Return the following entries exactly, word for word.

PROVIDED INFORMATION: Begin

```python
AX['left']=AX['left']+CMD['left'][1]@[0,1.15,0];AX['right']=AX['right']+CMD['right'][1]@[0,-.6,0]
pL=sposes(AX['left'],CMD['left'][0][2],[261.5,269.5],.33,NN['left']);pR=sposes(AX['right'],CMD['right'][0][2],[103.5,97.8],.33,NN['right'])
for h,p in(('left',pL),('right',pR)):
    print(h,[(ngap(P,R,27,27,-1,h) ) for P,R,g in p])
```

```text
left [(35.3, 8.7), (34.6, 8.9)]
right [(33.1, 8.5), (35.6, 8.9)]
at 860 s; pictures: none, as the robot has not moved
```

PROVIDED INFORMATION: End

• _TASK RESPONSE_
```python
AX['left']=AX['left']+CMD['left'][1]@[0,1.15,0];AX['right']=AX['right']+CMD['right'][1]@[0,-.6,0]
pL=sposes(AX['left'],CMD['left'][0][2],[261.5,269.5],.33,NN['left']);pR=sposes(AX['right'],CMD['right'][0][2],[103.5,97.8],.33,NN['right'])
for h,p in(('left',pL),('right',pR)):
    print(h,[(ngap(P,R,27,27,-1,h) ) for P,R,g in p])
```

```text
left [(35.3, 8.7), (34.6, 8.9)]
right [(33.1, 8.5), (35.6, 8.9)]
at 860 s; pictures: none, as the robot has not moved
```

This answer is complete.